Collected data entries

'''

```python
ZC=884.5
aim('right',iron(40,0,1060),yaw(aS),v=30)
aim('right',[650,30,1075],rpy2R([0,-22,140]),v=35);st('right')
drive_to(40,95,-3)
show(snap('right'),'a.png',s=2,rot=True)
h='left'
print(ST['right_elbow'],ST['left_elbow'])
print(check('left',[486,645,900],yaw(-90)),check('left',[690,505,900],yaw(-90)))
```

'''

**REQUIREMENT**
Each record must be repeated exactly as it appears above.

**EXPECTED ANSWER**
```python
ZC=884.5
aim('right',iron(40,0,1060),yaw(aS),v=30)
aim('right',[650,30,1075],rpy2R([0,-22,140]),v=35);st('right')
drive_to(40,95,-3)
show(snap('right'),'a.png',s=2,rot=True)
h='left'
print(ST['right_elbow'],ST['left_elbow'])
print(check('left',[486,645,900],yaw(-90)),check('left',[690,505,900],yaw(-90)))
```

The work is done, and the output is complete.